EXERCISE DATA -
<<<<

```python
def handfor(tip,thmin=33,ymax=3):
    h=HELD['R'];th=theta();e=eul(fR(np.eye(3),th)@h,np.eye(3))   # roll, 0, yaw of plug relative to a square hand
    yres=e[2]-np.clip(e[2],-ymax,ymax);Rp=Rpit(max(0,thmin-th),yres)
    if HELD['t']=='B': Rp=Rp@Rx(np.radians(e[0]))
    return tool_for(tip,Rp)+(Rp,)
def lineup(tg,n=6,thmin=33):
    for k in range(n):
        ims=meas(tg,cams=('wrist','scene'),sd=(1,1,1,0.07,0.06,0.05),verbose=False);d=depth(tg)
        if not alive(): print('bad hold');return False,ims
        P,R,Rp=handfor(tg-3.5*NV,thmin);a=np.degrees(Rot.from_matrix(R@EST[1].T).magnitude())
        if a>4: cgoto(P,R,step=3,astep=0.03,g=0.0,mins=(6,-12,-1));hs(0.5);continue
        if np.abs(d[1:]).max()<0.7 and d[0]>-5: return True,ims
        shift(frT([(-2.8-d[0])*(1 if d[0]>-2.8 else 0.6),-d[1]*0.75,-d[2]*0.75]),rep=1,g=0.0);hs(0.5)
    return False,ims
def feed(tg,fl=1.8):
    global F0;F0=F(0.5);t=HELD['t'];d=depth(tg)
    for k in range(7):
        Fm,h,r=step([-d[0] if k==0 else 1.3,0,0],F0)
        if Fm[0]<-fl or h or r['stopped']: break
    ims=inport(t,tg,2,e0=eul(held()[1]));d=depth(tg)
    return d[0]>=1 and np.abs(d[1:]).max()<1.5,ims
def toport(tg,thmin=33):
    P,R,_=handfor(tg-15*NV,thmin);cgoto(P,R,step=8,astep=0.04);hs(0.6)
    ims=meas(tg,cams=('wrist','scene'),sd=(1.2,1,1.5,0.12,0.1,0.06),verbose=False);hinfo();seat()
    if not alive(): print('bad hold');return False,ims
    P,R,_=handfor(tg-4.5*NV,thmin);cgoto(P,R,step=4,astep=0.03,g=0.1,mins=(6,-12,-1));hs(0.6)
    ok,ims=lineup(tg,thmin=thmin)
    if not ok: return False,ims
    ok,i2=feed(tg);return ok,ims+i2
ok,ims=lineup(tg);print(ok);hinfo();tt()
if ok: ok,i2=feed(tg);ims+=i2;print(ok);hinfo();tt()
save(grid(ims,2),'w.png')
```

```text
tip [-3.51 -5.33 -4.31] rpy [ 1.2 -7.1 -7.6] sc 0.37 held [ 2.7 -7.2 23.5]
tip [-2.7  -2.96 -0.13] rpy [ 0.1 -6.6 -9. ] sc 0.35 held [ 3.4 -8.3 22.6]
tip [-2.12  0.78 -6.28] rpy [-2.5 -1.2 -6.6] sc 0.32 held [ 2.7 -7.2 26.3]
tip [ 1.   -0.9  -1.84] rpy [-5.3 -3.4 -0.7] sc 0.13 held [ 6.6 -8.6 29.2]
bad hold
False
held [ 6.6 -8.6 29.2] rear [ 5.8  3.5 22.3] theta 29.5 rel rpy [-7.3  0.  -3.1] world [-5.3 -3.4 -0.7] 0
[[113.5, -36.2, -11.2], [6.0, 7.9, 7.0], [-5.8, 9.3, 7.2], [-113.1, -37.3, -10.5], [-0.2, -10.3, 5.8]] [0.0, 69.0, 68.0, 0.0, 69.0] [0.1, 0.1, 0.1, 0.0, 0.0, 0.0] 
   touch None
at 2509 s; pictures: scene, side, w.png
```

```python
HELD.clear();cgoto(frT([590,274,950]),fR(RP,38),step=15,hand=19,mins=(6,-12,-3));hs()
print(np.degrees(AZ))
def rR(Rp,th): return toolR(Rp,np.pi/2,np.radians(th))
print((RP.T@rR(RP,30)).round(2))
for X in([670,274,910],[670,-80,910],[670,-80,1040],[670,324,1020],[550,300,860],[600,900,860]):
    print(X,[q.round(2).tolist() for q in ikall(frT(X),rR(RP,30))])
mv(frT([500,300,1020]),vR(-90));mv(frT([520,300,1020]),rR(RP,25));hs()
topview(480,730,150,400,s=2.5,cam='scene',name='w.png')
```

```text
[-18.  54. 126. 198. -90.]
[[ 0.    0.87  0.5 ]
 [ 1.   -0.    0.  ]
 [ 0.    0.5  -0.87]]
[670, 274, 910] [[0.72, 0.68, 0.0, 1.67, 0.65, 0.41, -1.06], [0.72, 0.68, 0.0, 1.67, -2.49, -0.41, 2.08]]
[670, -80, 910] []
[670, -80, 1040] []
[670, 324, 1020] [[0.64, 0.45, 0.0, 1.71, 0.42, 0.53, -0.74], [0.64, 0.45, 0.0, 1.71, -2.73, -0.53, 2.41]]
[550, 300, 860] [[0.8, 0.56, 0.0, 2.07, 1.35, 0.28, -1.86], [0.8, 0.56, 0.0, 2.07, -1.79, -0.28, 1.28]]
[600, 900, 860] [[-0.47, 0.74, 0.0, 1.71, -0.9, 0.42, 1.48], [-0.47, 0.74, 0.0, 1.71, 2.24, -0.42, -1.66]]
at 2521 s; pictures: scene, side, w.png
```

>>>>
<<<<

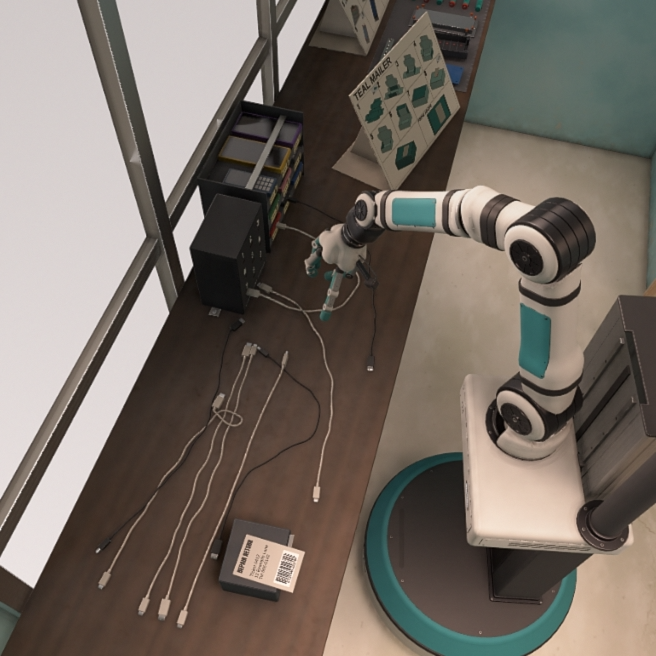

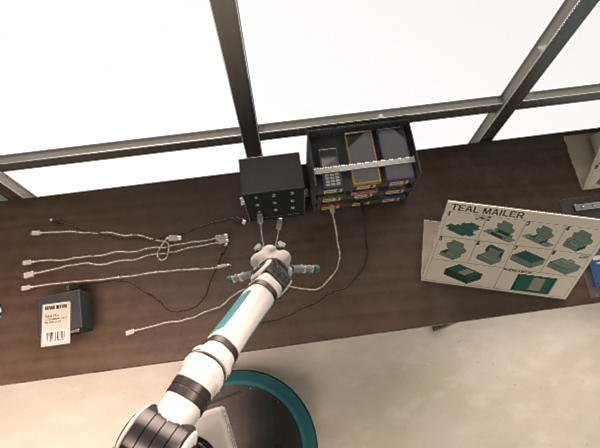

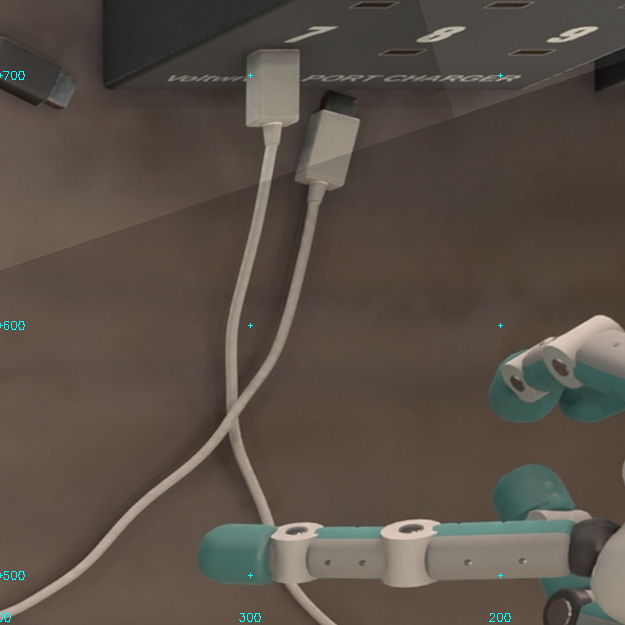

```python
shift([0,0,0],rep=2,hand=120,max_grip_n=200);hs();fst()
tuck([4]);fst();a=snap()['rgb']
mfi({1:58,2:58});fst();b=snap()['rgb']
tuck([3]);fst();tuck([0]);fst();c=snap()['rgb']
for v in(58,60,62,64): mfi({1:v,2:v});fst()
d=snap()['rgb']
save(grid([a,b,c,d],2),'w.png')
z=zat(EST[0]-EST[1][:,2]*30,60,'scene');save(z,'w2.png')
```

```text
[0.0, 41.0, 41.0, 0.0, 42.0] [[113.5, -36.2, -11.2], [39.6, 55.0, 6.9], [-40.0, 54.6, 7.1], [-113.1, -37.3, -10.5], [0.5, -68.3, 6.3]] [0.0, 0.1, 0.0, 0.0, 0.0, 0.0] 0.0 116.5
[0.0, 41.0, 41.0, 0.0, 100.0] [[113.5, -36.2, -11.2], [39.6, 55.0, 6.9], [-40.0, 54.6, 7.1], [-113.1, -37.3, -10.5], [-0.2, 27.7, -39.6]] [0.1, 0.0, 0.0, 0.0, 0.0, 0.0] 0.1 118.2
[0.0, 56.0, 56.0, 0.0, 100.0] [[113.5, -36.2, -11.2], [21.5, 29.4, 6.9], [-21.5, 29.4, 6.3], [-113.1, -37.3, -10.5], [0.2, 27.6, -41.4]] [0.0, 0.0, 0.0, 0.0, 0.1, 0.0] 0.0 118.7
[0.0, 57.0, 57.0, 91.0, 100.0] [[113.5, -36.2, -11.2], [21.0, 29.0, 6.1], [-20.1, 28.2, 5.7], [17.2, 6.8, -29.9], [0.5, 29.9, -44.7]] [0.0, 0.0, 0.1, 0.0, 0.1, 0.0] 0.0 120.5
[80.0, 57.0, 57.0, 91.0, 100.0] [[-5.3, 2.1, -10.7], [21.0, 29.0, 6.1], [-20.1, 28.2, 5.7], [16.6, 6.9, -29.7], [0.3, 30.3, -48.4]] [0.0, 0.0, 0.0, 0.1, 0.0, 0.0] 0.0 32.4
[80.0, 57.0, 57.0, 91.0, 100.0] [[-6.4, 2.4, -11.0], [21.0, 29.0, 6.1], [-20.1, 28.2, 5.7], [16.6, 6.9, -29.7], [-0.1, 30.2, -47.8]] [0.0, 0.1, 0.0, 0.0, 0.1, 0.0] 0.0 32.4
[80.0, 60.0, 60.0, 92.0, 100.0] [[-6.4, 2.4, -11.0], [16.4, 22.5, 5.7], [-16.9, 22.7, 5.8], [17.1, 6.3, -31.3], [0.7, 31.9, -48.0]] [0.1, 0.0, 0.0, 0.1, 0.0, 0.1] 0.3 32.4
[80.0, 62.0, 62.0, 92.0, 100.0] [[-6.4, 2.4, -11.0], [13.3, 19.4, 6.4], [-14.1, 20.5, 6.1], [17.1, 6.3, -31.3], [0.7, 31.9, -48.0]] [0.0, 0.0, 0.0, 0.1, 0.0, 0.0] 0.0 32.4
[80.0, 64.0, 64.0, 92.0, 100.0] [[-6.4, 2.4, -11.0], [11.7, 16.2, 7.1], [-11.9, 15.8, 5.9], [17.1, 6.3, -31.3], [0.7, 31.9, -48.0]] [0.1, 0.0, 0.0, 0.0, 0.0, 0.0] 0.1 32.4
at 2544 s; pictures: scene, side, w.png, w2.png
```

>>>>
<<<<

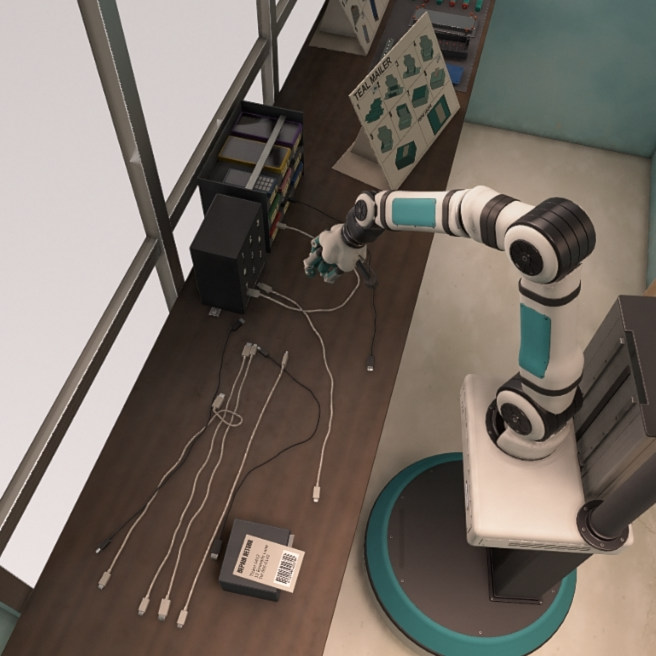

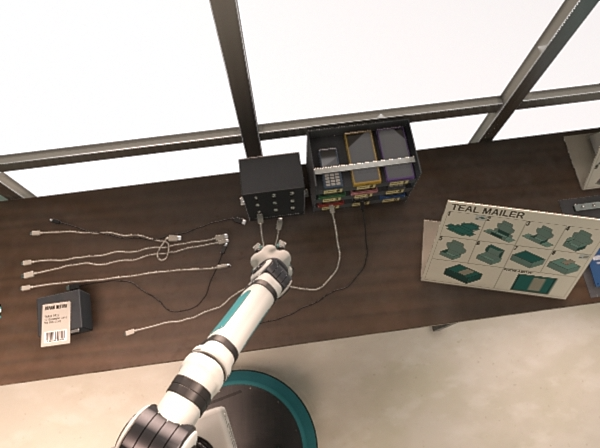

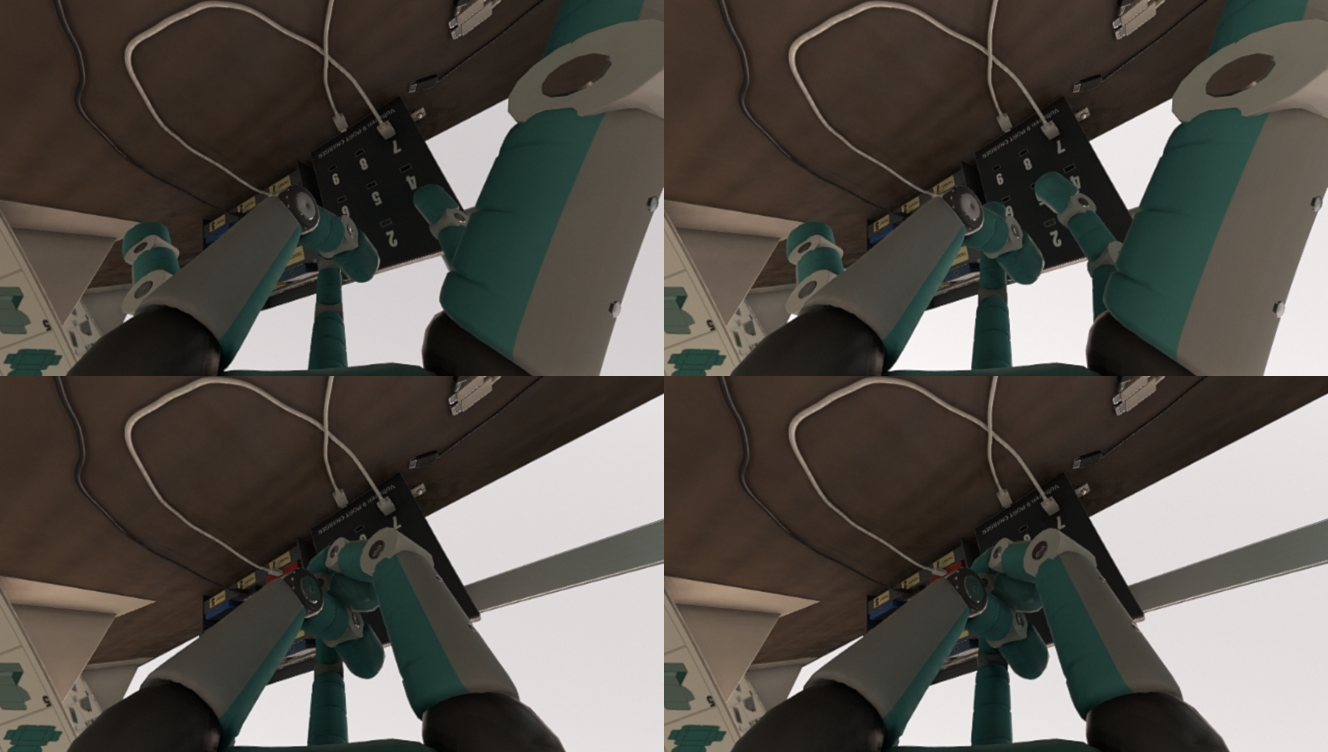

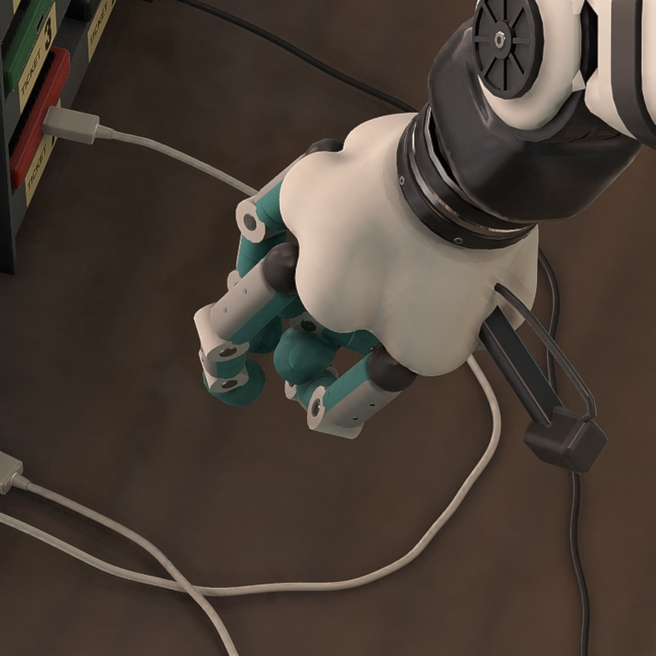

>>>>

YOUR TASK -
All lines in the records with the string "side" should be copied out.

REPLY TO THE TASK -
at 2509 s; pictures: scene, side, w.png
at 2521 s; pictures: scene, side, w.png
at 2544 s; pictures: scene, side, w.png, w2.png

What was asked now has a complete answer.